Duke Physical Therapy, Duke University School of Medicine, Durham, North Carolina, USA.
Department of Epidemiology, University of North Carolina, Chapel Hill, North Carolina, USA.
Br J Sports Med. 2015 Mar;49(6):349-56. doi: 10.1136/bjsports-2014-093466. Epub 2014 Sep 16.
Hamstring injury is a prevalent muscle injury in sports. Inconclusive evidence exists for eccentric hamstring strengthening to prevent hamstring injuries. One reason for this discrepancy may be the influence intervention non-compliance has on individual study estimates, and therefore pooled estimates.
This systematic review aims to determine the effect of eccentric hamstring strengthening on the risk of hamstring injury and quantitatively explores the impact of intervention non-compliance on the precision, heterogeneity and strength of pooled estimates.

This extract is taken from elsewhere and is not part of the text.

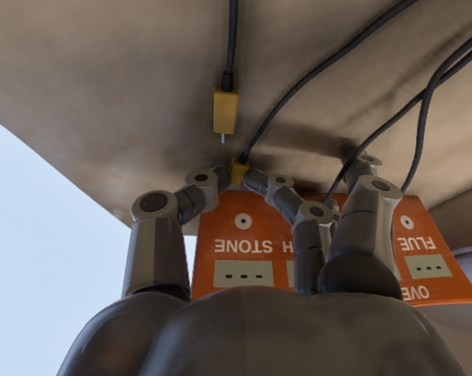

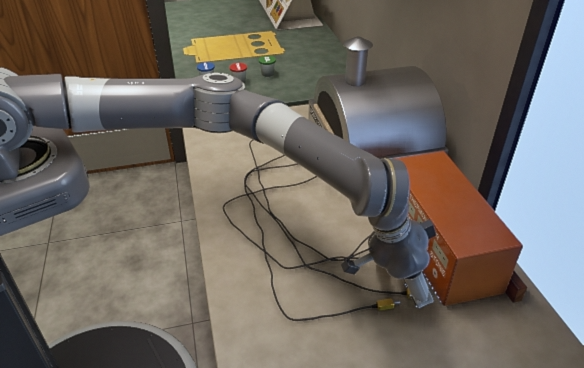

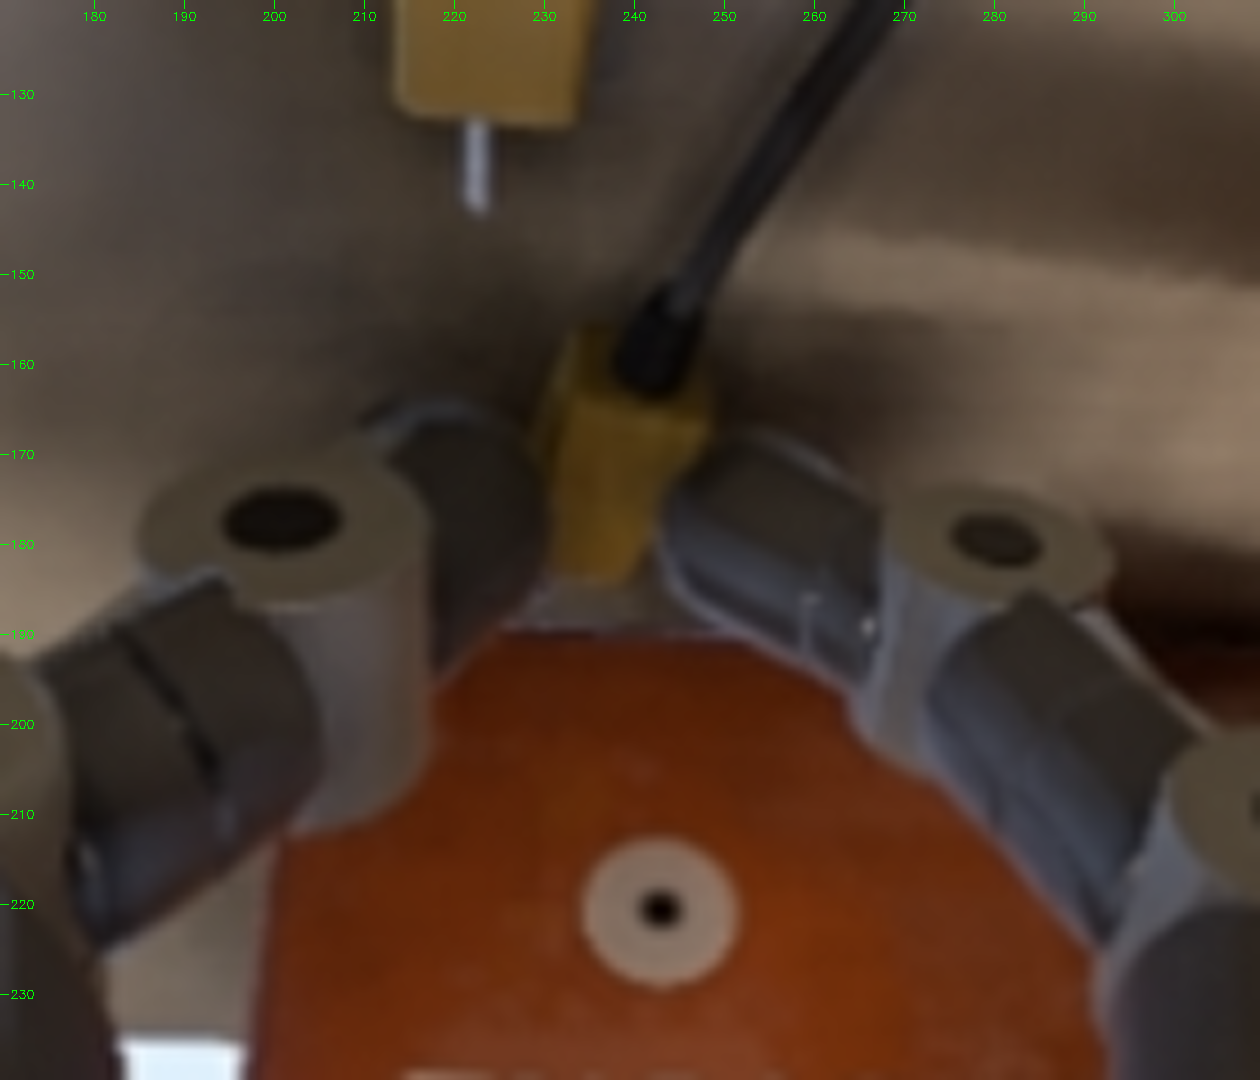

A computer-assisted literature search of Medline, CINAHL, Cochrane, EMBASE, AMED, SportDiscus and PEDro databases was conducted with keywords related to eccentric strengthening and hamstring injury. The search was conducted from the end of a previous comprehensive review forward (1 December 2008 to 31 December 2013). Random-effects models were used for both main effects and a sensitivity analysis. Pooled estimate precision was measured with a confidence limit ratio (confidence limit ratio (CLR); upper limit divided by the lower limit) and heterogeneity was assessed with I(2), Cochrane's-Q and τ(2). A protocol was not registered for this review.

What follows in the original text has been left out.